I would comment but I do not have enough points for that. I want to contribute anyway. So this makes it work even if the while loop is nested in another loop. before the break the c variable is being reset to zero. credits to @anubhava who came up with the original solution.

#!/bin/sh

while ! test -d /somemount/share/folder
do
    echo "Waiting for mount /somemount/share/folder..."
    ((c++)) && ((c==10)) && c=0 && break
    sleep 1
done

Keep a counter:

#!/bin/sh

while ! test -d /somemount/share/folder
do
    echo "Waiting for mount /somemount/share/folder..."
    ((c++)) && ((c==10)) && break
    sleep 1
done

You can use until (instead of "while ! ... break), with a counter limit:

COUNT=0
ATTEMPTS=10
until [[ -d /somemount/share/folder ]] || [[ $COUNT -eq $ATTEMPTS ]]; do
  echo -e "$(( COUNT++ ))... \c"
  sleep 1
done
[[ $COUNT -eq $ATTEMPTS ]] && echo "Could not access mount" && (exit 1)

Notes:

  • Just like setting counter as variable, you can set var condition="[[ .. ]]", and use until eval $condition to make it more generic.
  • echo $(( COUNT++ )) increases the counter while printing.
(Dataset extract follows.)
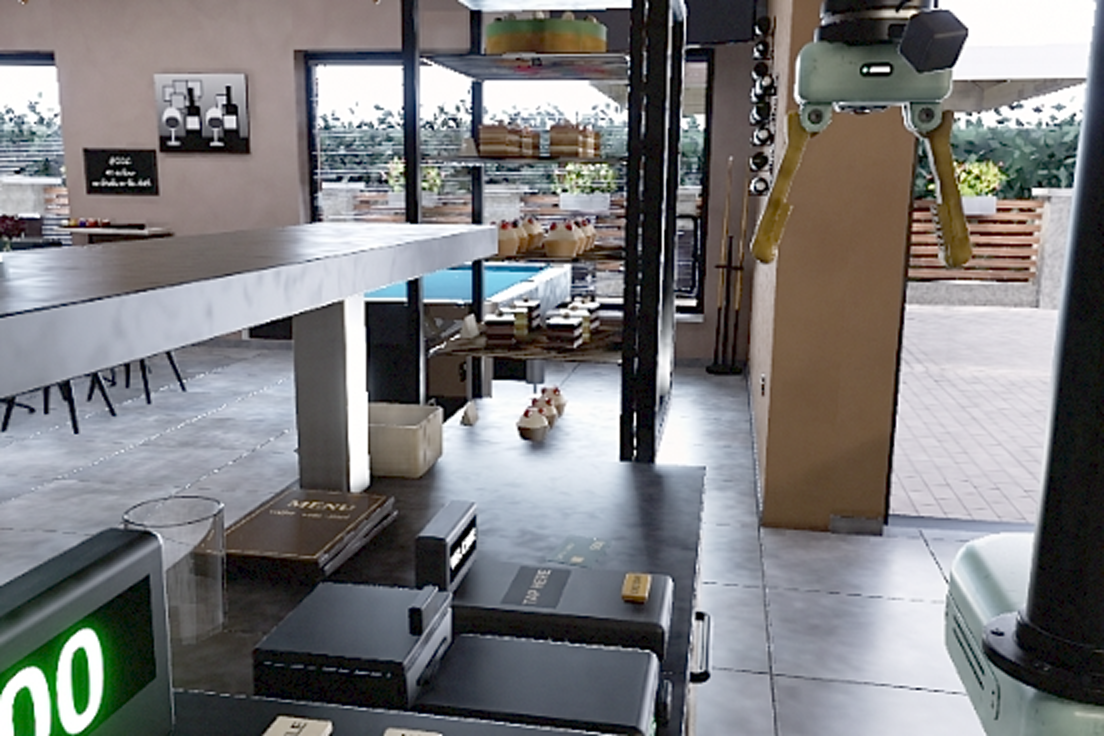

  • If running inside a function, use "return 1" instead of "exit 1".


You can also use a for loop and exit it on success:

for try in {1..10} ; do
    [[ -d /somemount/share/folder ]] && break
done

The problem (which exists in the other solutions, too) is that once the loop ends, you don't know how it ended - was the directory found, or was the counter exhausted?